Identitas Politik Islam

OLEH: HASANUDDIN

POLITIK beridentitas, tentu seperti itu. Tidak ada kegiatan politik yang tidak memiliki identitas. Karena identitas itu suatu keniscayaan untuk mengenali sesuatu. Bagaimana suatu aktivitas politik dapat membangun pengaruh, jika tidak jelas identitasnya.

Di mana pun seperti itu. Lihatlah misalnya bagaimana Emmanuel Macron menginjak-injak simbol-simbol Islam di Prancis, dan berdiri di barisan Charlie Hebdo, majalah kaum atheis di Prancis itu. Kenapa Macron memilih sikap berdiri bersama kaum atheis, karena populasi kaum atheis di Prancis sangat besar, diperkirakan sekitar 35 persen warga Prancis itu atheis.

Menurut Eurobarometer Poll terbaru 2005, [36] 34% warga Prancis merespon bahwa “mereka mempercayai adanya Tuhan”, sementara 27% menjawab “mereka percaya terdapat suatu jenis ruh atau kekuatan hidup” dan 33% menyatakan “mereka tidak percaya adanya suatu jenis ruh, Tuhan, atau kekuatan hidup”. Satu survei lain menyatakan 32% penduduk di Prancis ateis, dan 32% lainnya “meragukan adanya Tuhan tetapi bukan ateis”. [37]

Jumlah komunitas Yahudi di Prancis mencapai 600.000 menurut World Jewish Congress dan merupakan yang terbesar di Eropa.
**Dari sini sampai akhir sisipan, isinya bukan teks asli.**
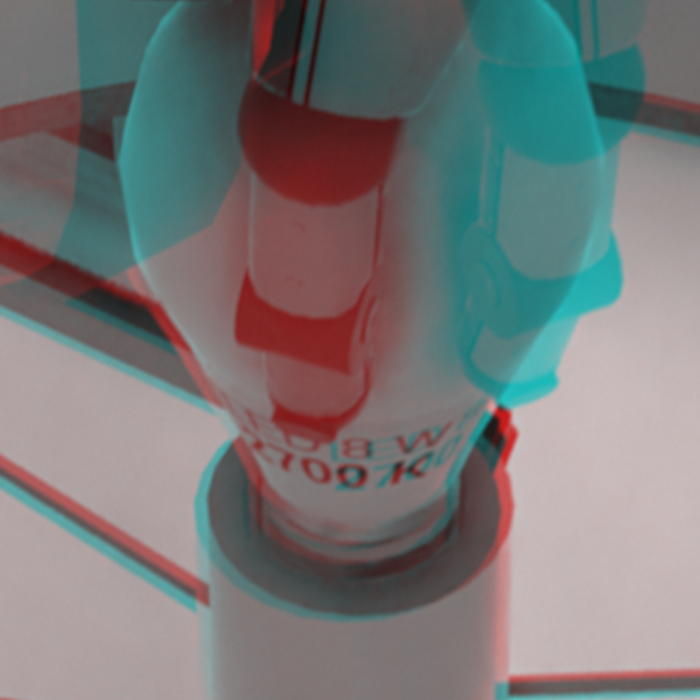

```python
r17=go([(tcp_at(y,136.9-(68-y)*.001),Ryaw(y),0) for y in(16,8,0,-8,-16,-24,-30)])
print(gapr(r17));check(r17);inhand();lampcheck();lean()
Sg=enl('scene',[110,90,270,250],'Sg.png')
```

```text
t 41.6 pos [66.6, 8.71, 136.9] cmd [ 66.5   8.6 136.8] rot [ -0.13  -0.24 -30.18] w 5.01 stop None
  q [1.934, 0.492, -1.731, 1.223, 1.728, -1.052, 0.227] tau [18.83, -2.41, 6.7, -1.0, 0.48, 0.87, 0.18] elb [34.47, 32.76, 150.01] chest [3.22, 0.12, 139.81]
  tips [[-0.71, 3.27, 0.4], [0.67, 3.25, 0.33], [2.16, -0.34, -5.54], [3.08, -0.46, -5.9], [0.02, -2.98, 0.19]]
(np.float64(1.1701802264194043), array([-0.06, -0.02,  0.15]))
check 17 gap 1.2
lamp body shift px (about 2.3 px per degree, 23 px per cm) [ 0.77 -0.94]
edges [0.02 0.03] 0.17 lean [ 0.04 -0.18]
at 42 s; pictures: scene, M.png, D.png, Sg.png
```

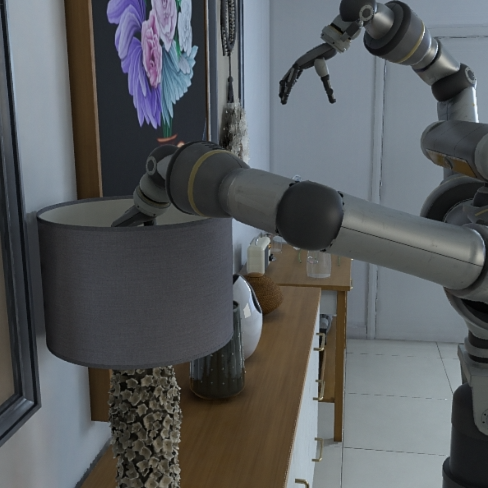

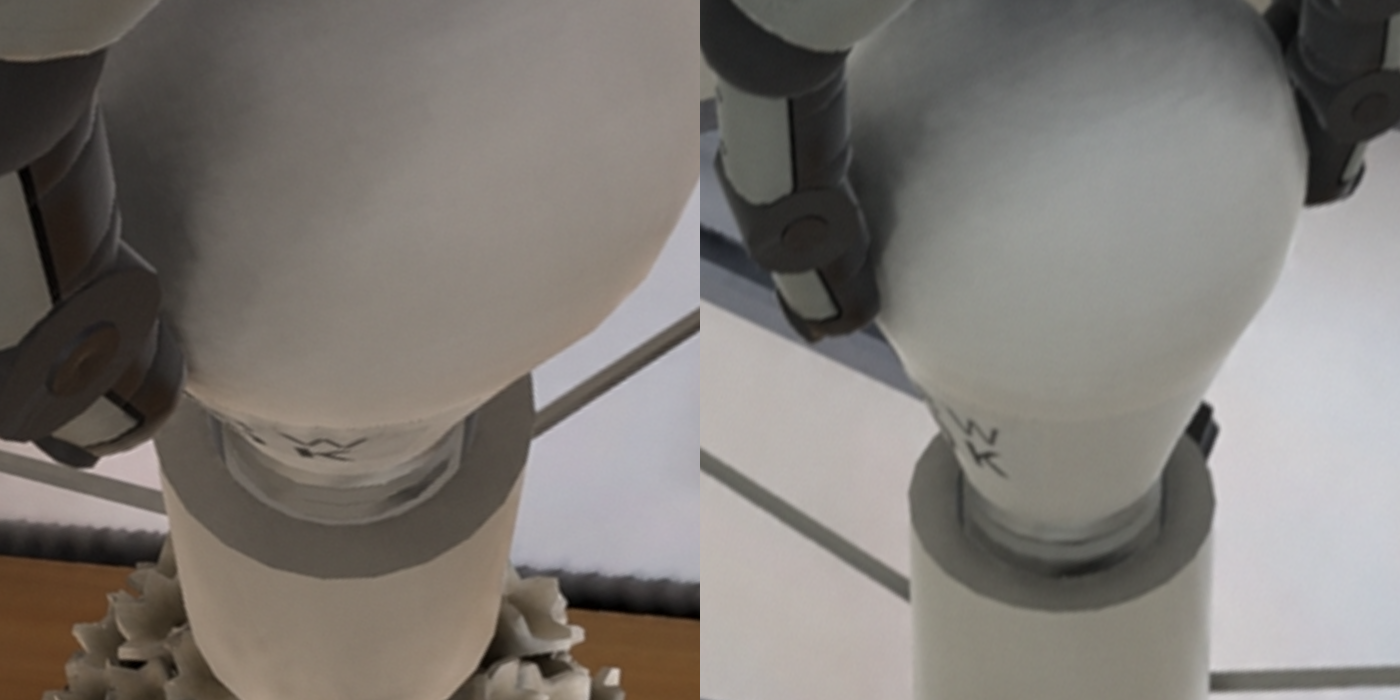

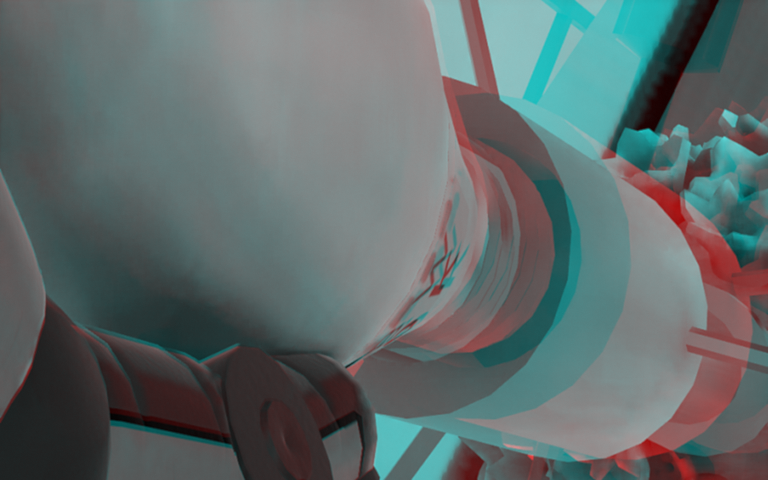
Perkiraan jumlah Muslim di Prancis selalu bermacam. Menurut sensus Prancis 1999, terdapat 3.7 juta orang dengan “kemungkinan kepercayaan Muslim” di Prancis (6.3% dari total populasi). Tahun 2003, Kementerian Dalam Negeri Prancis memperkirakan jumlah Muslim mencapai 5-6 juta.

Dengan demikian dapat kita katakan bahwa saat ini Prancis telah menjadi negara atheis.

Perhatikan pula bagaimana pilpres di Amerika, ketika pada pilpres lalu Trum menangkan kontestasi dengan menggunakan isu rasis. Kini Joe Biden membalas kekalahan Partai Demokrat juga dengan menggunakan strateg politik identitas. Beberapa kali Biden menggunakan hadits, bahkan ayat-ayat Al-Quran dalam kampanye virtual mereka dengan komunitas Muslim di Amerika. Hasilnya, Trump kalah telak.